Otra conclusión a la que llegué es que el ser humano es más sensible también con acontecimientos que son cercanos en términos de tiempo, pero con un matiz, y es la condición de que el acontecimiento haya sido superado. Lo que ocurrió en los tiempos de la Inquisición, o en la Guerra de los Cien Años genera un interés indoloro, casi puramente histórico, porque tanto tiempo de por medio ha servido para curar todo rastro de posible herida, para superar circunstancias. Es pasado remoto. Pero el sufrimiento en presente es demasiado cercano y demasiado duro como para asumirlo, y todo lo terrible que ocurre en el presente es normalizado, es aceptado. Y no es que no seamos sensibles, es que a veces hay imágenes y realidades tan dolorosas que quizá obligan a bloquear la empatía para poder continuar, a cerrar los ojos a posibles responsabilidades, pero por tanto también a cerrar los ojos ante posibles formas de poder intervenir. Hace años no había imágenes, no había reportajes, no había información, y el ser humano no había necesitado establecer mecanismos de defensa contra el dolor que generan, pero me pregunto si es que nuestra psique nos ha proporcionado mecanismos para matar el nervio, y que ciertas imágenes dejen de doler a fuerza de verlas a diario una y otra vez. Sin embargo, cuando miramos imágenes de algo relativamente cercano, pero que ya ha pasado, podemos dar rienda suelta a nuestra sensibilidad medio amputada: la empatía es sencilla, y la responsabilidad o la posibilidad de actuar sobre algo que pasó poco antes de haber nacido, y que ya se ha terminado, es cero. ¿De qué sirve ser sensible entonces? Supongo que sirve para desentumecer esa capacidad que nos hace más humanos, sirve para tomar conciencia de lo que no debería repetirse, y sirve para valorar todo aquello que ha mejorado. No está mal.

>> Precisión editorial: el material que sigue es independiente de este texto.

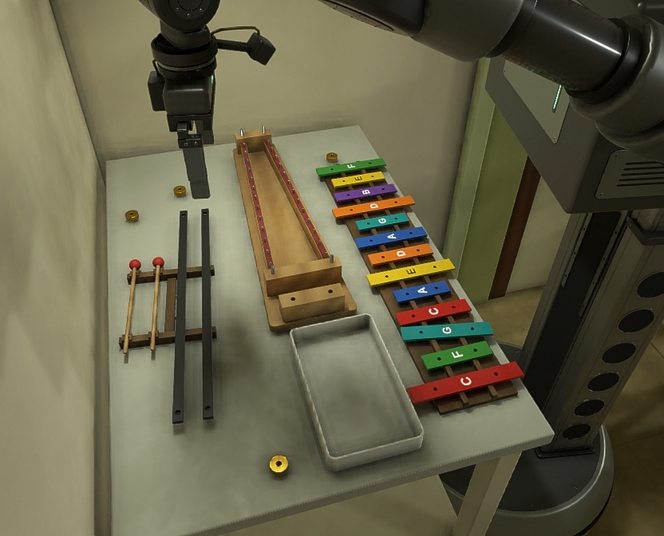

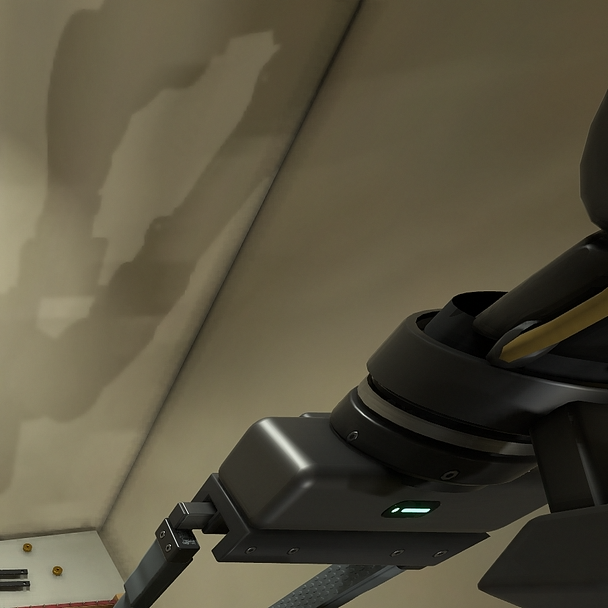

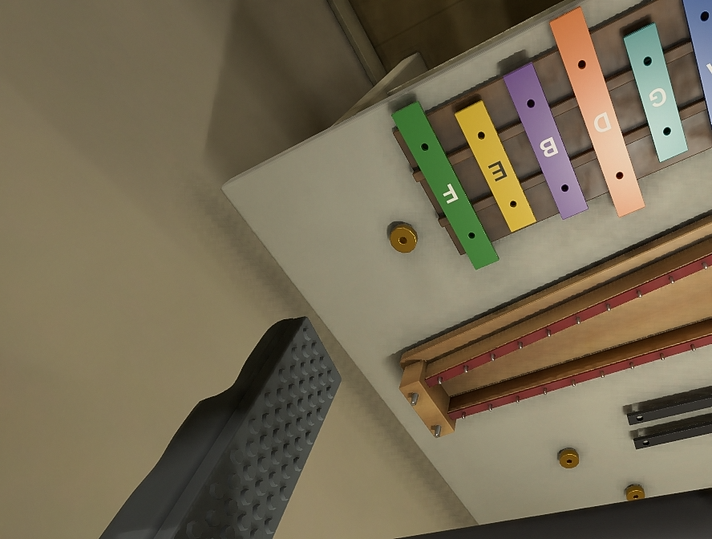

Sin embargo me pregunto si no sería mucho más útil desarrollar la sensibilidad esa que amputamos, la que borra nuestra oportunidad para intervenir hoy, para tomar conciencia, y no como sufrimiento estéril desde la perspectiva derrotista de que nada se puede hacer, sino desde el optimismo de las posibilidades reales de cada uno. Y es que, más terrible que una luz dura y sin compasión es una mirada dura, sin compasión.
Supongo que a todos nos viene bien sentir que la guerra, la tragedia y la desgracia nos quedan muy lejos, en el tiempo o en el espacio, y eso nos permite sentirnos (falsamente) seguros. Igual de seguros de lo que probablemente se han sentido muchos de los retratados poco tiempo antes de salir en las fotos, eso los que han tenido suerte, hay otros que directamente nacen en entornos inseguros y jamás han conocido lo que es sentirse a salvo (de la pobreza, de la violencia, del hambre, del frío, del agua…). Buena reflexión. Bs.